Teranga: a wolof word that can translates into hospitality. More than that, it is a concept, a state of mind, the values of sharing and solidarity as a way of life. Senegal is proudly nicknamed the country of Teranga; travel photographer and blogger Sabria Djafar (@allaroundthegirl) could not agree more. For the last few years she has been travelling around the globe and is a strong advocate for slow travel. When she decided to visit Senegal, she instantly fell in love with its people and culture. She spent a total of five months in the country, enjoying the warm welcome, taking in the different rhythms, learning about history. Her photographs invite us along her Senegalese experience, that she would describe by these words:
Reconnection, gentleness and authenticity
Sabria wandered through the exuberant Dakar. Bustling with activity and dizzying traffic, the capital of the country is full of lively markets with fresh produce abound, street food stalls, ambulant vendors, and a rich cultural offer.
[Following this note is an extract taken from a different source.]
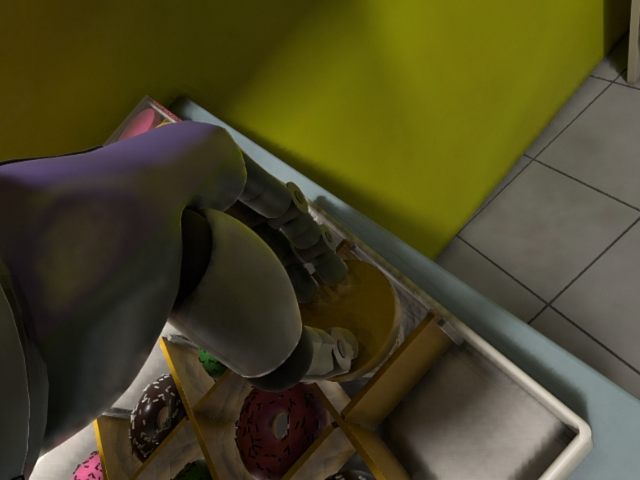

It is not uncommon to come across a herd of goats in the streets, like in the Medina neighbourhood, one of the most traditional areas of the town. A little bit north of the city the village of Ngor is the opportunity for a soothing getaway: only a few minutes away by boat for locals and tourists to escape on the tiny island of Ngor. Right on the beach await several little restaurants offering local meals and freshly grilled fish. Feet in the sand, under a colourful parasol, it was the perfect location for Sabria to enjoy a day or a quiet evening.
Another island easily accessible from Dakar, Goree, welcomes the traveller in a peaceful car-free environment. Among pastel-hued houses, narrow streets are filled with flowers and serenity. Yet Sabria was deeply moved by the visit of a particular pink building: the Slaves House and its Door of No Return that opens on the ocean, a highly symbolic place in the slave trade and world history. But nowadays, the beachfront of the island is an invitation to stroll and gather at sunset, gazing at the reflection of the star on the tranquil waves.
Heading north on the coast of the country, Sabria travelled to Saint Louis, former capital at the mouth of the river Senegal. She discovered colonial and coloured architecture. Although one of the biggest cities in the country, she was surprised by the calm atmosphere that contrasted with the tumultuous Dakar.
The place that definitely conquered Sabria’s heart is a small fishing village by the name of Toubab Dialaw, about 50km south of Dakar. When she found herself in the capital on the eve of the Covid-19 lockdown, getting in the way of her travel plans, she did not hesitate and went back to where she felt at home.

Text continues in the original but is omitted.